Will hip resurfacing be a renaissance in ceramic or just another fad?

It worked for Andy Murray, so why isn’t hip resurfacing offered to more people as an alternative to the replacement? Orthopaedic surgeon Steven Cutts explains

Tuesday 25 January 2022 21:30 GMT
Comments
(Getty/The Independent)

All my life, I’ve wanted a British player to win the Wimbledon men’s singles final. When I was very young, I remember Christopher “Buster” Mottram playing. He was England’s number one player who reached 15th in the world in 1983 – but he never won Wimbledon. Instead, for most of my life, usually when it came to the final, a couple of foreign players would stroll on to court and the audience would politely applaud before the pair did battle for the title.

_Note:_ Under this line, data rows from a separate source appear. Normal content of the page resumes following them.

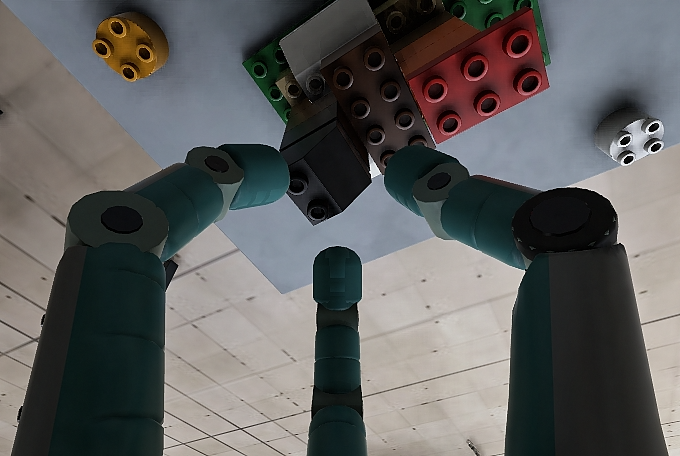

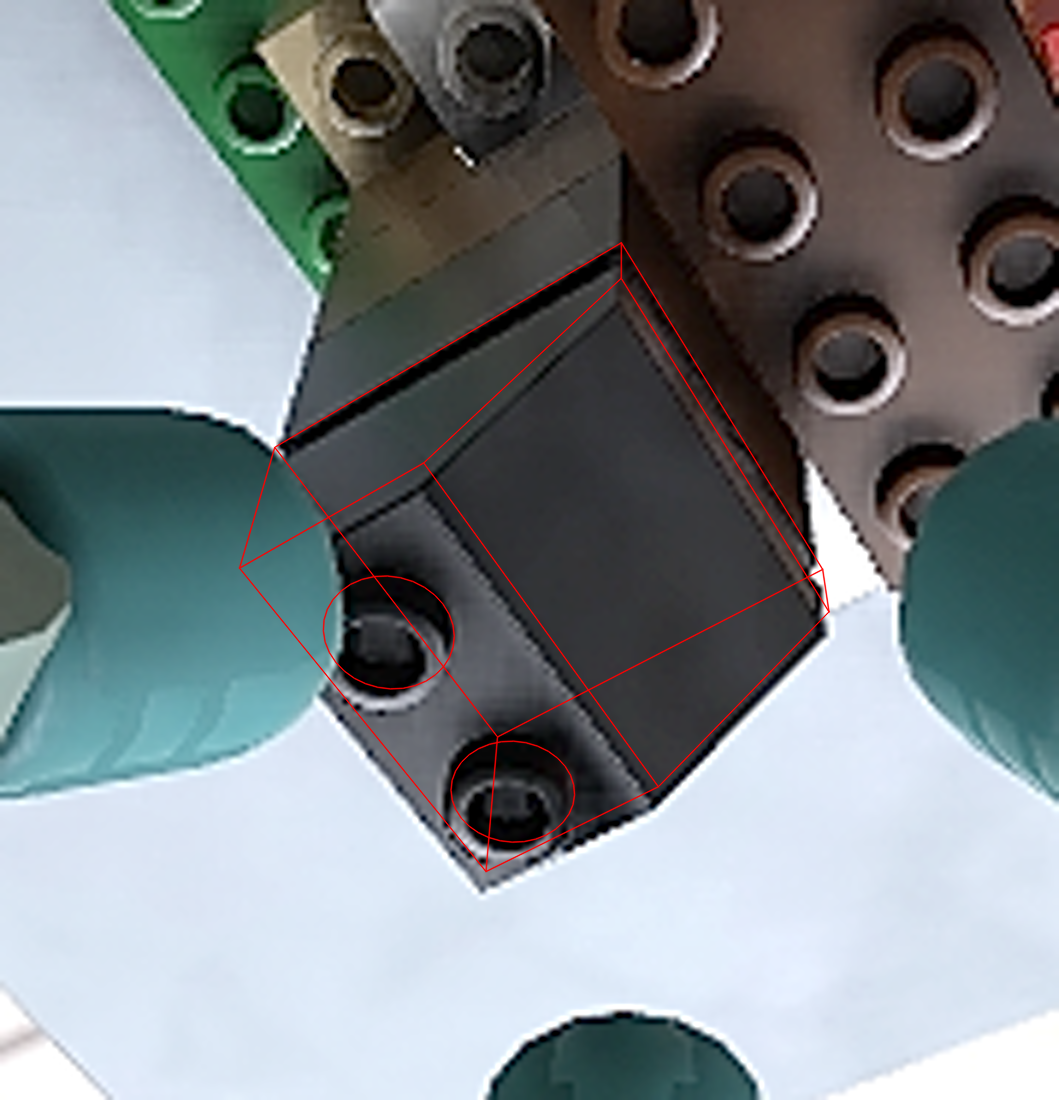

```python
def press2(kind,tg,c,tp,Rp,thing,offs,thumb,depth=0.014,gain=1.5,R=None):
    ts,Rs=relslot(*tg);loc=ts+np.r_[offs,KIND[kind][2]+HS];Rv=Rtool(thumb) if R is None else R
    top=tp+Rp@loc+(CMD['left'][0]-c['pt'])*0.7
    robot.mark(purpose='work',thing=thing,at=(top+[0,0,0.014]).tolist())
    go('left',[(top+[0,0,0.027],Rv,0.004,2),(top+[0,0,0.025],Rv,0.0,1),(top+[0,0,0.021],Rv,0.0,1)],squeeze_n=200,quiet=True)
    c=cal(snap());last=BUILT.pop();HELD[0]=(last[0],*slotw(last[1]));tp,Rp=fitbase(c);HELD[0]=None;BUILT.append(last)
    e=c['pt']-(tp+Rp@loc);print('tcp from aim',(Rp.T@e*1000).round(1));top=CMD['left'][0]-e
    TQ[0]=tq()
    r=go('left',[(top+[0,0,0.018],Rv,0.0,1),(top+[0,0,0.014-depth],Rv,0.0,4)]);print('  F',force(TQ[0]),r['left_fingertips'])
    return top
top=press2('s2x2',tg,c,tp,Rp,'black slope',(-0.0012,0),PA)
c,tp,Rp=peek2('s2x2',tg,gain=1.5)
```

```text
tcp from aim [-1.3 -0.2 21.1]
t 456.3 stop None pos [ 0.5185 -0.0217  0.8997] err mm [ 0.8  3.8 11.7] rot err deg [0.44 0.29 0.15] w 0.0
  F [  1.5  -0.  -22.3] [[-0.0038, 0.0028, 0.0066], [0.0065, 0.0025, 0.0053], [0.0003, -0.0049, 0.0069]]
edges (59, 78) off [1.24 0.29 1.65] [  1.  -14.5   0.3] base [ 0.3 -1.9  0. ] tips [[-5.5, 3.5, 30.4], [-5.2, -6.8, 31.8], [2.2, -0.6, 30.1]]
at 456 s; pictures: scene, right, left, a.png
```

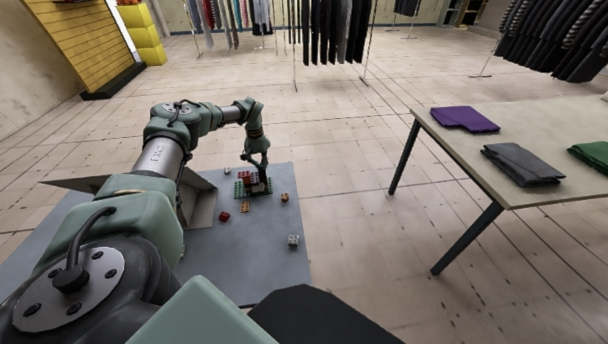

Then, after a 76-year hiatus, Andy Murray made us proud. It looked like we finally had a player in the top four when – quite suddenly – he started to develop hip arthritis. In another age, he might have been forced to give it all up but this was the early 21st century and Murray decided to take his chances on the operating table. Better than that, he asked a prominent London surgeon to give him a “Birmingham Hip Resurfacing”. It worked, and Murray is still in the game.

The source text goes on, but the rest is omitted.